UX and usability are different, however. Usability is “a quality attribute of the UI, covering whether the system is easy to learn, efficient to use, pleasant, and so forth.” User experience is a wider category, that, “In order to achieve high-quality user experience in a company’s offerings there must be a seamless merging of the services of multiple disciplines, including engineering, marketing, graphical and industrial design, and interface design.”
Certainly, costs for testing and implementing an adequate solution can vary dramatically from company to company or even channel to channel. Although it can be a big production, conducting usability testing doesn’t have to be a major undertaking or drain on time or resources. Having participants from your target audience test a website or app can help identify the most glaring problems and frustrations keeping customers from enjoying a positive experience with your company.
Be transparent
Again, Gartner finds that “along with ease of use, trust is a key component of a consumer’s satisfaction with a digital experience.”
Without that initial reason to trust your company with whatever data they must exchange as part of doing business with you, consumers are much less likely to do business with you in the first place. About 20 percent of non-users cite a lack of trust as their reason for spending their money and trusting their information with someone else.
Establishing trust with consumers upfront is no longer just a way to stand out as one of the “good guys,” it is a necessity if you want to do business. Here are some steps you can take to make your company more transparent, compliant, and competitive – and this will assist with building customer trust in the process.
Demonstrate good stewardship of customer data
The deck is already stacked against you when it comes to convincing consumers to share their data with you.

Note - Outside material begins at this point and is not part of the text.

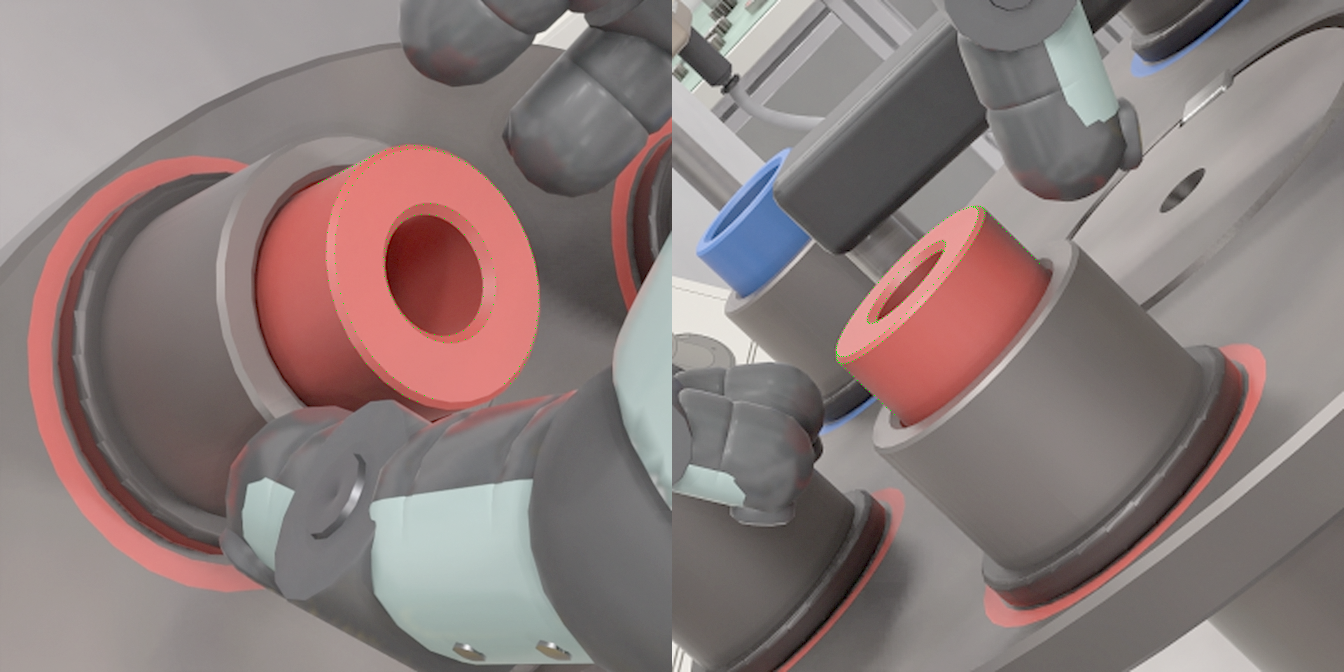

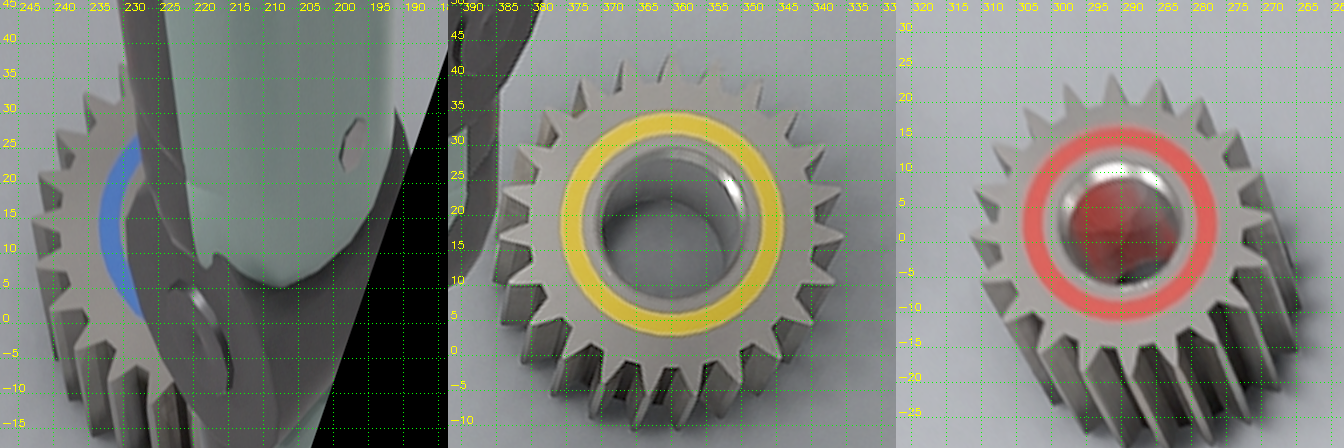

The Marketo blog describes research findings, and “the trouble is, 65% of consumers are uncomfortable with their personal data being shared with for-profit firms, according to the Insights Network report.”
Even if you haven’t contributed to the problem of broken trust over customer data, the challenge is one you must meet and overcome.
Consider these steps toward earning consumer trust in the age of data breaches and GDPR:
Implement the technologies and expert resources (such as data scientists) needed to properly collect, store, manage, protect, and share customer data.
Collect data consensually; don’t buy it. The shortcut may be tempting, but you’re likely not getting the data that’s going to be useful to you or your prospective customers. They will know that you bought it; you will be at least that transparent.
Be transparent about everything above. Let customers know the who, what, where, when, and how of your data collection practices.
Grant customers hassle-free access to the data you have about them. And allow a delete option.
Not only will you earn trust and goodwill with consumers, but you will also be well on your way to compliance.
Understand and reflect your customers’ values and concerns
As seen on the Marketo blog, your customer wants to be the hero, and it’s up to you to enable that in a forward and transparent way. “Empower your customers with the feeling that investing in your products or services makes them a hero. Draw a clear, straight line from their point-of-purchase to the impact they’ll have on the world.”
According to Gartner, “In a recent survey, we learned that 70% of consumers expect brands to take positions on social issues that are being debated at large, particularly if they are relevant to their business.”
Again, the assumption is that to empower customers to live their values, you first understand your customers, including what they value and why. Understanding and empathy will always be the foundation of your strategy to connect with your customers emotionally, even as you both evolve.